After a few days Su & I had a difference of opinion over the next move. I desperately want to keep moving and exploring as there is still so much I want to see and do here and was planning to move onto the Perhentian Islands, further up the East Coast, famous for their stunning beaches and snorkelling. Whereas Su is getting tired of moving on every few days as it takes her longer to adjust to a place and she finds the process of moving and finding transport and accommodation mentally tiring, plus she read lots of reports about the rustic accommodation close to the jungle on the Perhentians and was worried about the stories of various unwanted wildlife finding its way into rooms! In the end the decision was made for us as we are in the middle of a 2-week school holiday and the buses and better accommodation were all booked, so we stayed here. And you know what, I've loved every second! We've got to know the place, where to find the best food, what sort of birds are around, the spot on the beach where the sun remains for the longest in the evening. And of course the locals, Jun & Trish, the Indonesian-Scottish owners of our guest house and their adorable daughter Yasmin are often around for a chat, we've met Sheela a few times, been to dinner with her and to her house for tea which Su bravely walked through long grass to reach, and of course we've met other travellers. And the whole village seems to know that Su doesn't like snakes, which they all seem to find amusing! The only annoyance has been the mosquitoes - we've run out of deet and can only buy natural stuff here which doesn't work for 10 minutes let alone the advertised 10 hours and we're covered in bites - irritating enough but when the mosquitoes carry malaria and dengue fever it's not funny and much as I hate using chemicals on my skin I'm desperate to get more deet.

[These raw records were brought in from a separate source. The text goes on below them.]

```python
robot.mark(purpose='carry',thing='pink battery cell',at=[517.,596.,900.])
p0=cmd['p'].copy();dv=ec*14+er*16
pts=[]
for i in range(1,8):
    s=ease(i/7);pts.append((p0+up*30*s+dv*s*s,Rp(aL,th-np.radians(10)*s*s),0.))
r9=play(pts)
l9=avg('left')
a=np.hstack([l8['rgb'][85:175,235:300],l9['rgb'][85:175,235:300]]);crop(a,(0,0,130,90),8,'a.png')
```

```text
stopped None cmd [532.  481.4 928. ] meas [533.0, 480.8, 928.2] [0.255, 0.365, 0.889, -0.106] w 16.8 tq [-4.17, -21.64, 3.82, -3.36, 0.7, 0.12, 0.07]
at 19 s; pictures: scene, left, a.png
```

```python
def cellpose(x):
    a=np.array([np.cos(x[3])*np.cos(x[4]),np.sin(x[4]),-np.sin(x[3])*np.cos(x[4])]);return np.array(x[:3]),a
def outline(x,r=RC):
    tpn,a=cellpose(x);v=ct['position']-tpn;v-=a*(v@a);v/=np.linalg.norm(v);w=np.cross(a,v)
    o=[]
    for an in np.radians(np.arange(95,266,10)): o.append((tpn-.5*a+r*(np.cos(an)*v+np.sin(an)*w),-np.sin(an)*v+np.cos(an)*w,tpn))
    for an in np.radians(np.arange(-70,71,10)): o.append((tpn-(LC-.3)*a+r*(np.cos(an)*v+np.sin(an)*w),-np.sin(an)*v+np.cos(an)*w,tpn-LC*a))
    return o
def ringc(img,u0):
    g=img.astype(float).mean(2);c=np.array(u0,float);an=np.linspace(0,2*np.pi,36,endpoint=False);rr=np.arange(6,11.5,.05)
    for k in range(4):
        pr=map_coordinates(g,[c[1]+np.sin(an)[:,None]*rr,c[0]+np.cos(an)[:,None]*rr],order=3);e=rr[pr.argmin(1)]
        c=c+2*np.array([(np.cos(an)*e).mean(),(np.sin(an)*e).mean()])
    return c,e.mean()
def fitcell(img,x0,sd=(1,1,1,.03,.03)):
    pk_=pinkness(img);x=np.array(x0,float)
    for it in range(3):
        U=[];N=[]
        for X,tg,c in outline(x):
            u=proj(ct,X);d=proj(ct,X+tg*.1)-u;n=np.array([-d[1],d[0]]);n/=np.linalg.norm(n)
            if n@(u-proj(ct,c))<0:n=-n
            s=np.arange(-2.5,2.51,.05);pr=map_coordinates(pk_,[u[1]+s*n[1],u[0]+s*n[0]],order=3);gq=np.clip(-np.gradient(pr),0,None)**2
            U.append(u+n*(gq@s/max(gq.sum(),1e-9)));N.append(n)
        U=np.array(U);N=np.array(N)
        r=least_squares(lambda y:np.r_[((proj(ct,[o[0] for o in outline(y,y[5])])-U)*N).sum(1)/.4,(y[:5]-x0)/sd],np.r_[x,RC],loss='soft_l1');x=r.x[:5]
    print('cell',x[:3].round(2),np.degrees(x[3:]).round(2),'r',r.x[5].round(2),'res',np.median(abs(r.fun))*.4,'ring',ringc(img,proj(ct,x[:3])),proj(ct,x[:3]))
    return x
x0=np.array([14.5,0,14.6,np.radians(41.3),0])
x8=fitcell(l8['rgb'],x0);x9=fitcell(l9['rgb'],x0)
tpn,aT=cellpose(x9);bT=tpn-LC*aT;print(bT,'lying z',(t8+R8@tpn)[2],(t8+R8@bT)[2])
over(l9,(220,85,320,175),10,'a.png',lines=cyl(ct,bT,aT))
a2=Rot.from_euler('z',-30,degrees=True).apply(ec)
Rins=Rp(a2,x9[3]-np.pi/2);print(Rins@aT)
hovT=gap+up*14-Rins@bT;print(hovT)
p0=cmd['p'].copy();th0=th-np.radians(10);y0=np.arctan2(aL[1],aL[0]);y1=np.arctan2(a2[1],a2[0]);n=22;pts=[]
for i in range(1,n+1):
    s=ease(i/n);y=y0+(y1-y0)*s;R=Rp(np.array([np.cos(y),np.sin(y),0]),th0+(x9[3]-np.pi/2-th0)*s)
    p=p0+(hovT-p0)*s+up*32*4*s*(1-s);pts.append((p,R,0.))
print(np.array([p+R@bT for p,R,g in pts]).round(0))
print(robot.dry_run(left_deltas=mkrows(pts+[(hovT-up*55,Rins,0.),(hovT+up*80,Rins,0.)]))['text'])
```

But anyway, I've rambled on for far longer than I intended. Tomorrow it's time to leave - we're moving up to Kota Bharu where we'll stop for a couple of nights to check out the excellent market and then we'll cross the border back into Thailand and head to the islands!
Be in touch soon, with love, Jo & Su, xxx
nb - had a further problem with the computers last night as the website refused to load once I'd typed all of this into to Word and then the power disappeared for the rest of the day. So tomorrow is now today if you see what I mean & we're actually in Kota Bharu!